Embedding the capabilities for success:

  • building expertise, particularly around digital and analytics, but also in core scientific areas requiring more fluid inflow (and outflow) of talent as the portfolio evolves—including with talent from beyond the industry
  • shifting the mind-set to embrace different ways of working for each asset (rather than one size fits all), seeing external partners as true collaborators, and being ready to deprioritize programs when better opportunities arise (even if a project continues to meet predetermined stage gates)
  • creating new incentive models linked to project success and individual performance in a project context, rather than the performance observed along functional reporting lines

Read our latest thinking on agile pharmaceuticals

Activating agile R&D

Collectively these changes would represent a fundamental shift in the R&D operating models of “traditional” players and require new ways of thinking, working, and leading. Therefore, players may elect to focus first on a specific set of enablers with priorities determined by their starting point and final aspiration. Regardless of which approach is adopted, a structured approach to any agile transformation is essential to maximize impact and minimize disruption. Typically, this includes three key steps:

  • Diagnosis. Assess the current level of agility across the areas outlined above to identify areas of strength and gaps where an opportunity exists and, importantly within this, call out differences by TA, geography, or platform and identify any ongoing efforts.
  • Aspiration setting. Define the target end-state and the time frame for achieving it, including laying out which agile approaches will be implemented and where in the organization—and also how success will be measured.
  • Agile transformation. Adopt agile techniques to trial and refine prioritized interventions, with clear senior operational sponsorship and interim targets—then scale successful approaches at pace.

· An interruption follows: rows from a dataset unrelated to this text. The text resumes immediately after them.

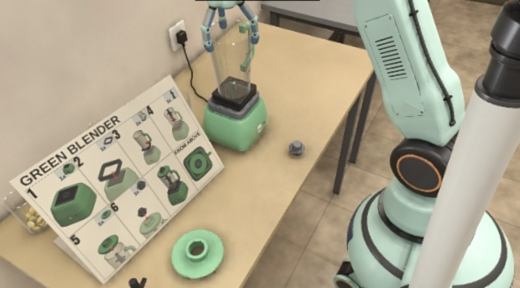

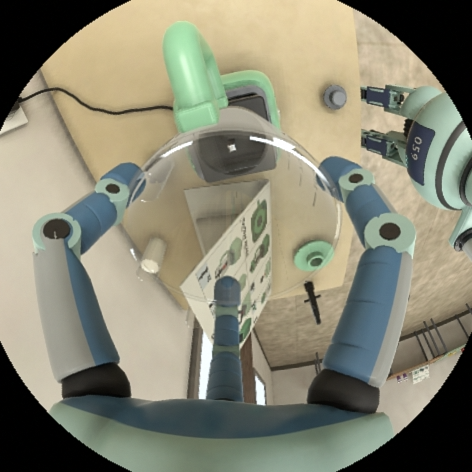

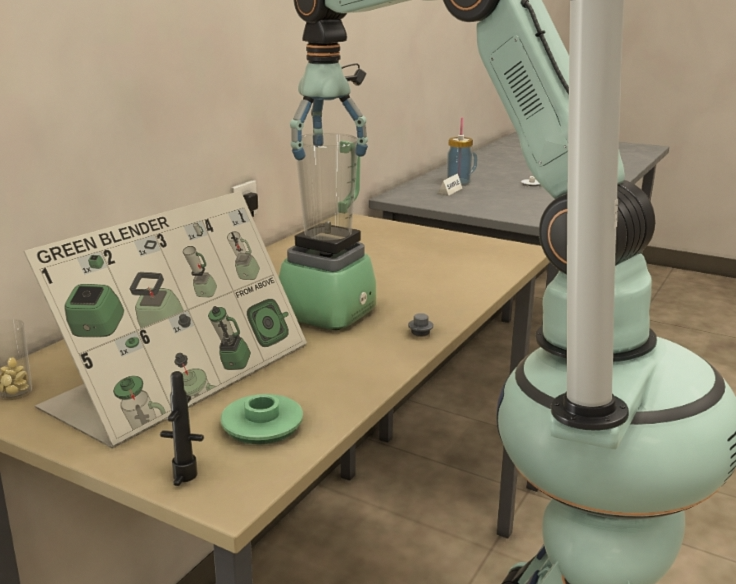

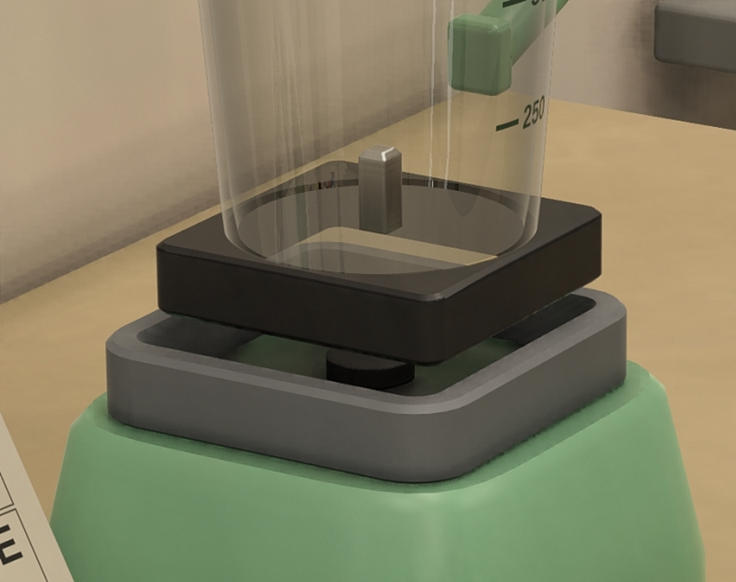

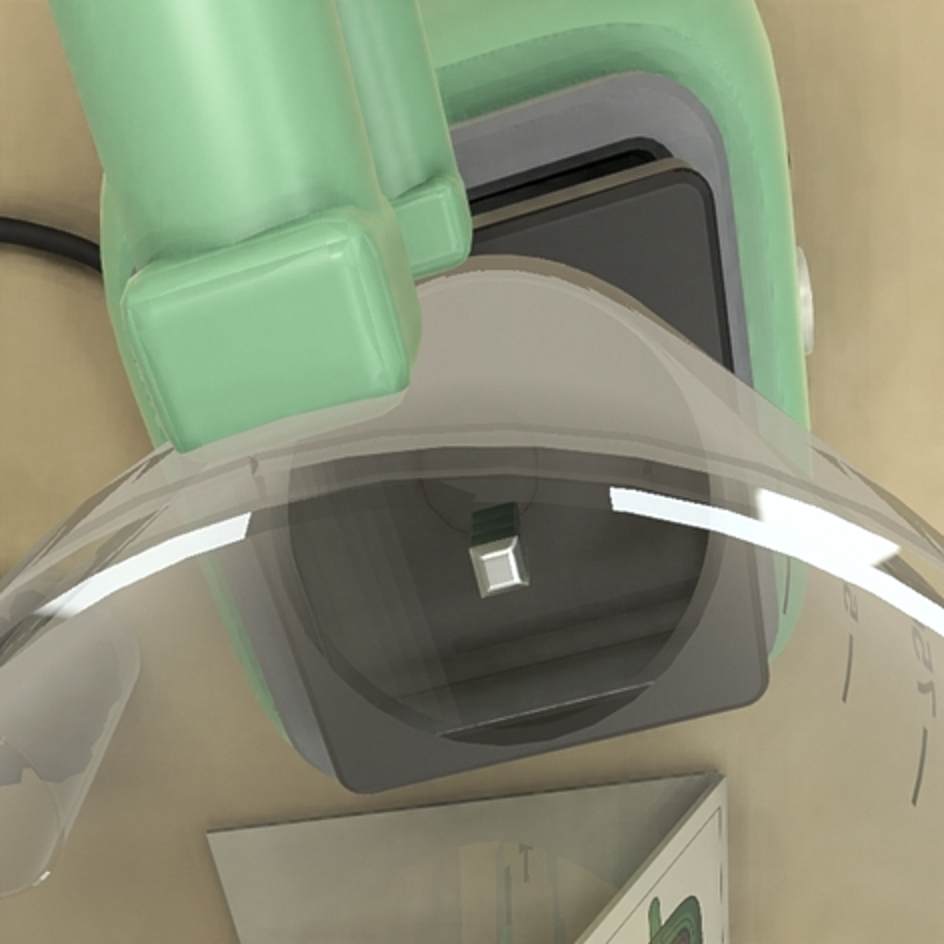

Across these areas, the breakdown of established silos is an important unifying theme. First, the concept of a TA will become increasingly less important in R&D as the interrelationships between different disease states are further clarified. Targets and technologies will be important across multiple indications, and R&D organizations must evolve to reflect this. Second, functional lines will become less important within R&D organizations as resources are fluidly deployed against projects informed by data. The makeup of these teams will be highly dependent on the needs of an asset and its development plan, and we will therefore see new combinations of functions collaborating to bring drugs to patients. Finally, the division between the internal and external world will become increasingly blurred as pharmacos build external partnerships across all aspects of development and draw on talent from beyond the payroll to bring the best-available capabilities to key projects.